1 Answer | Add Yours

mathsworkmusic's profile pic

mathsworkmusic | (Level 2) Educator

Posted on

The standard deviation is a parameter of the population distribution. To be specific, the standard deviation is the square-root of the variance parameter of that distribution. If the measure or variable of interest `X` follows a Normal`(mu,sigma^2)` distribution, then the variance parameter is defined as `sigma^2` and the standard deviation parameter as `sigma` .The other parameter of the Normal distribution is the mean parameter, `mu` . The variance (parameter) `sigma^2 = V[X]` of a random variable is the second central moment about the mean (parameter) `mu = E[x]` , that is

`V[X] = E[(X-E[X])^2]`

To transform `X` to a standard Normal deviate `Z` one needs to subtract the mean (parameter) and divide by the standard deviation (parameter), so that

`(X-mu)/sigma quad ~ quad N(0,1)`

The standard error however is the square-root of the variance of a sample, where the sample consists of `n` independently and identically distributed (iid) observed values of `X` : `x_1,x_2,...,x_n`

The variance of such a sample is given by

`hat(sigma)^2 = sum_(i=1)^n (x_i-bar(x))^2/(n-1)`

where  `bar(x) = sum_(i=1)^n x_i/n`    is the sample mean. Therefore, the sample standard deviation, or standard error is given by `sqrt(hat(sigma)^2)`  `= hat(sigma)` .

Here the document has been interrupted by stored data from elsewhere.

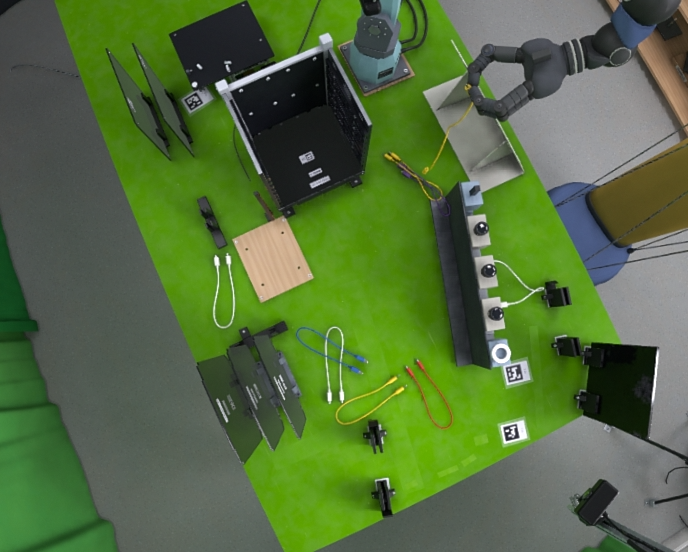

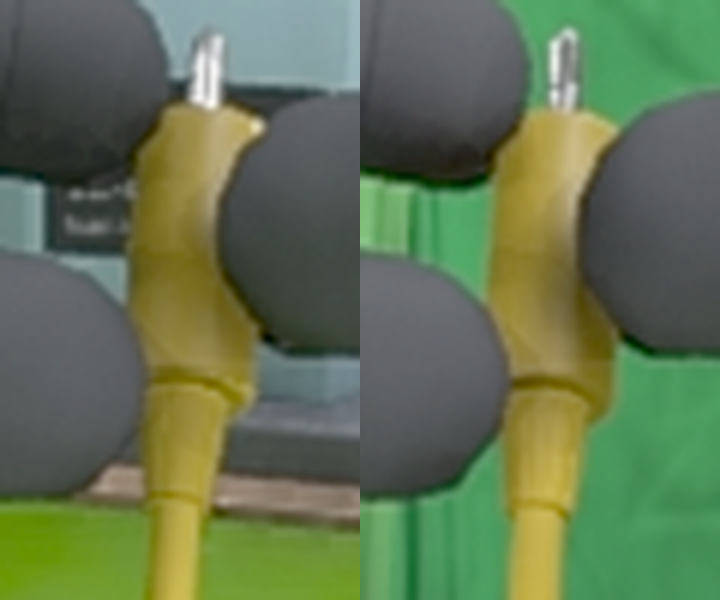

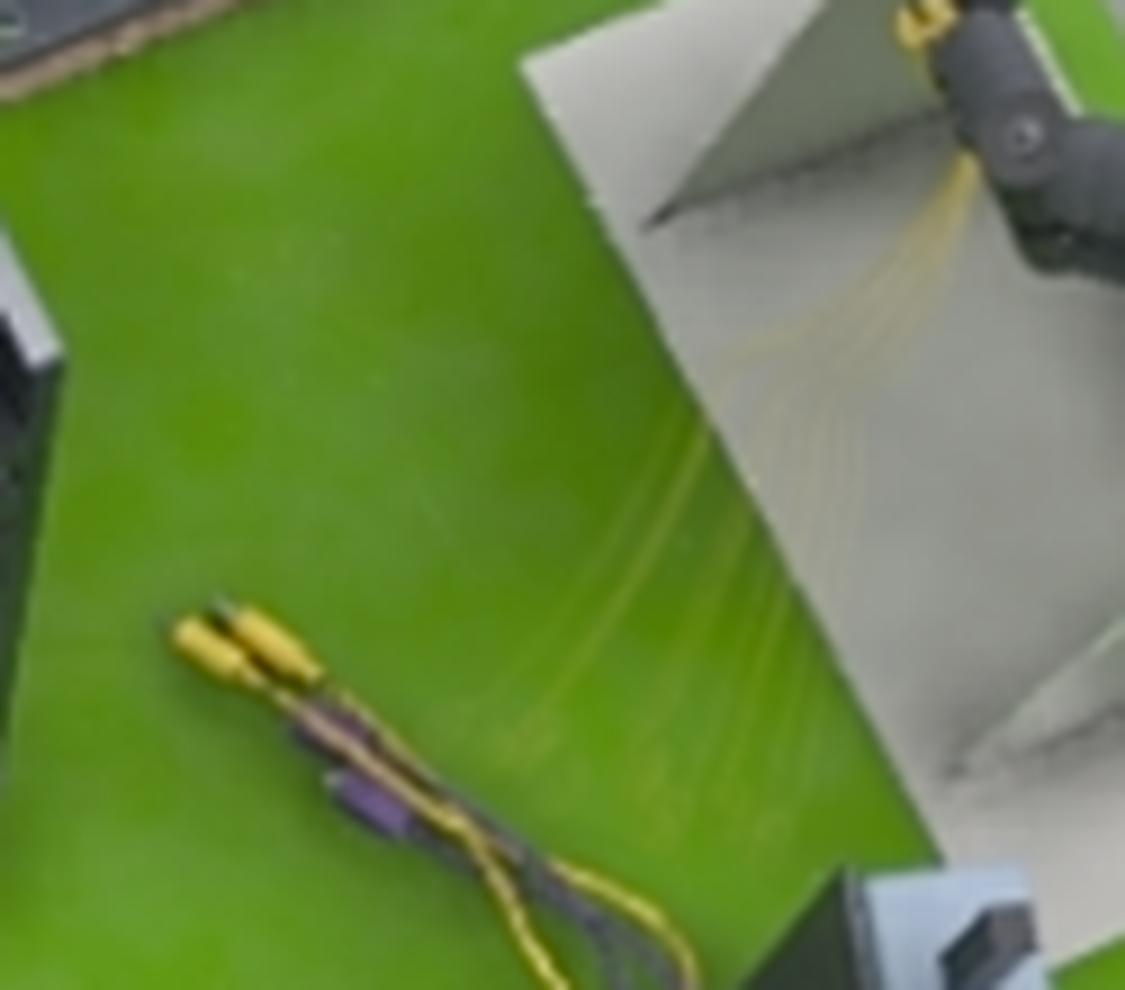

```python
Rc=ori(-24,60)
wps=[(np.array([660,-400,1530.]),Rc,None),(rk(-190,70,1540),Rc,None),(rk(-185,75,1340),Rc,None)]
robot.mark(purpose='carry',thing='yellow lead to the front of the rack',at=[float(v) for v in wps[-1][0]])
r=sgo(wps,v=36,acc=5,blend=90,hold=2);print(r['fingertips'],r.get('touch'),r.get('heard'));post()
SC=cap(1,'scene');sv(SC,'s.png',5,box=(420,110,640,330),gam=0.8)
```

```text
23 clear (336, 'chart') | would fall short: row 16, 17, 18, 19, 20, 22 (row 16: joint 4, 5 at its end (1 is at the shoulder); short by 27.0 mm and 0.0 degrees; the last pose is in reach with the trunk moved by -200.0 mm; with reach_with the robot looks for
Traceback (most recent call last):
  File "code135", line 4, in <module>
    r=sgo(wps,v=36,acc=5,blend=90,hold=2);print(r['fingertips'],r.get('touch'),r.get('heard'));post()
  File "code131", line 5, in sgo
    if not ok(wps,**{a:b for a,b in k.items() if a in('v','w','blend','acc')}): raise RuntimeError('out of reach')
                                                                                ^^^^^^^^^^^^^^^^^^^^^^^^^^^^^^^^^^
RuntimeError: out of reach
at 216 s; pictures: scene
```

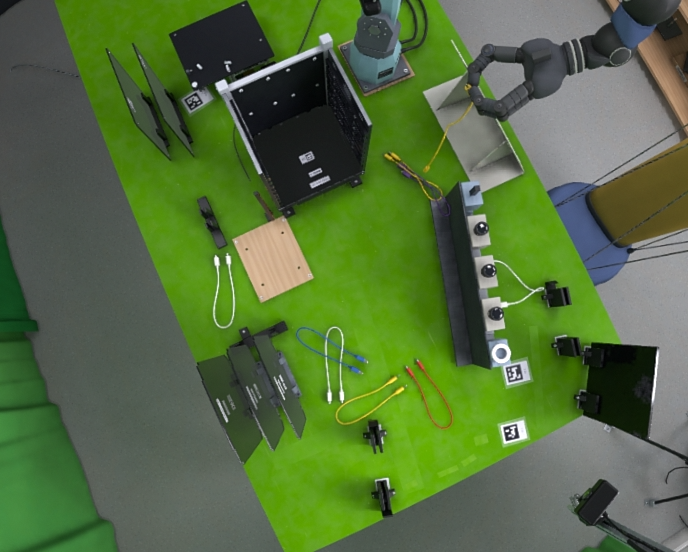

To transform the sample values of `X` ``to approximately standard Normal deviates `Z`  one needs to this time subtract the sample mean and divide by the standard error giving``

`z_i = (x_i-bar(x))/hat(sigma)`     `i = 1,2,...,n`

The true distribution of the sample mean over many experiments (conditional on the distribution of X being N(`mu,sigma^2)` as above), taking samples of size n over and over again is given by

`bar(X) ~ N(mu,sigma^2/n)`

This is called the sampling distribution of the sample mean.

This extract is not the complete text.